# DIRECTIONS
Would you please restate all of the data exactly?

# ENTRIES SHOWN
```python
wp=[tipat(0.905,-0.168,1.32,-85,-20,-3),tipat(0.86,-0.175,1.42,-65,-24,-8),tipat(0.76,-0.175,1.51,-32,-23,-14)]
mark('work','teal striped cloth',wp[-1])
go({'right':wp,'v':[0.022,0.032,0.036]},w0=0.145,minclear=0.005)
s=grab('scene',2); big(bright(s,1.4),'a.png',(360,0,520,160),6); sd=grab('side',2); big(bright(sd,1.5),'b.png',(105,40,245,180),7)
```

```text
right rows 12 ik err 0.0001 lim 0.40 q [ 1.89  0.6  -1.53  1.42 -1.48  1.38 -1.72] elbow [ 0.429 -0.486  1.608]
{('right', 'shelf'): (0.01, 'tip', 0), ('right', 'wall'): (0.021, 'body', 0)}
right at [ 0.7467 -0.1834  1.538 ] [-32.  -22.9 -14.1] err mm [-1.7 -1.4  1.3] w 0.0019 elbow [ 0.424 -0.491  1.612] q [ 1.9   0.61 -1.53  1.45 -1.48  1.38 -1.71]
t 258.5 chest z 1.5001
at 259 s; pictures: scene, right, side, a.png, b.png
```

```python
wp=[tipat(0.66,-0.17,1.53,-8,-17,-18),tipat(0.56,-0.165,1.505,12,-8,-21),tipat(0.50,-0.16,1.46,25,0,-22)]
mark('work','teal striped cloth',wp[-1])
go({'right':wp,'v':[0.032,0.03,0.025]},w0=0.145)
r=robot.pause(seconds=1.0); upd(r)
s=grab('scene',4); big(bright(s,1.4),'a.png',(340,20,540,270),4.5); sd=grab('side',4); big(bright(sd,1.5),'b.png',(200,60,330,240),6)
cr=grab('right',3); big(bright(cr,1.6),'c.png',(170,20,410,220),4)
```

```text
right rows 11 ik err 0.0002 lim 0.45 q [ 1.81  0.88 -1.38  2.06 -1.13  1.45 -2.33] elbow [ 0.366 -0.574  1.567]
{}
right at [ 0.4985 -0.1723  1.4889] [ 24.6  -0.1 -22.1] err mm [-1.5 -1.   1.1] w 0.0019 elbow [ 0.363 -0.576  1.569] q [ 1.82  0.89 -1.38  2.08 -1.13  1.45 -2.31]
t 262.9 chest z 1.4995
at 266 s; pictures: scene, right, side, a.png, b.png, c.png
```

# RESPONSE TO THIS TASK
```python
wp=[tipat(0.905,-0.168,1.32,-85,-20,-3),tipat(0.86,-0.175,1.42,-65,-24,-8),tipat(0.76,-0.175,1.51,-32,-23,-14)]
mark('work','teal striped cloth',wp[-1])
go({'right':wp,'v':[0.022,0.032,0.036]},w0=0.145,minclear=0.005)
s=grab('scene',2); big(bright(s,1.4),'a.png',(360,0,520,160),6); sd=grab('side',2); big(bright(sd,1.5),'b.png',(105,40,245,180),7)
```

```text
right rows 12 ik err 0.0001 lim 0.40 q [ 1.89  0.6  -1.53  1.42 -1.48  1.38 -1.72] elbow [ 0.429 -0.486  1.608]
{('right', 'shelf'): (0.01, 'tip', 0), ('right', 'wall'): (0.021, 'body', 0)}
right at [ 0.7467 -0.1834  1.538 ] [-32.  -22.9 -14.1] err mm [-1.7 -1.4  1.3] w 0.0019 elbow [ 0.424 -0.491  1.612] q [ 1.9   0.61 -1.53  1.45 -1.48  1.38 -1.71]
t 258.5 chest z 1.5001
at 259 s; pictures: scene, right, side, a.png, b.png
```

```python
wp=[tipat(0.66,-0.17,1.53,-8,-17,-18),tipat(0.56,-0.165,1.505,12,-8,-21),tipat(0.50,-0.16,1.46,25,0,-22)]
mark('work','teal striped cloth',wp[-1])
go({'right':wp,'v':[0.032,0.03,0.025]},w0=0.145)
r=robot.pause(seconds=1.0); upd(r)
s=grab('scene',4); big(bright(s,1.4),'a.png',(340,20,540,270),4.5); sd=grab('side',4); big(bright(sd,1.5),'b.png',(200,60,330,240),6)
cr=grab('right',3); big(bright(cr,1.6),'c.png',(170,20,410,220),4)
```

```text
right rows 11 ik err 0.0002 lim 0.45 q [ 1.81  0.88 -1.38  2.06 -1.13  1.45 -2.33] elbow [ 0.366 -0.574  1.567]
{}
right at [ 0.4985 -0.1723  1.4889] [ 24.6  -0.1 -22.1] err mm [-1.5 -1.   1.1] w 0.0019 elbow [ 0.363 -0.576  1.569] q [ 1.82  0.89 -1.38  2.08 -1.13  1.45 -2.31]
t 262.9 chest z 1.4995
at 266 s; pictures: scene, right, side, a.png, b.png, c.png
```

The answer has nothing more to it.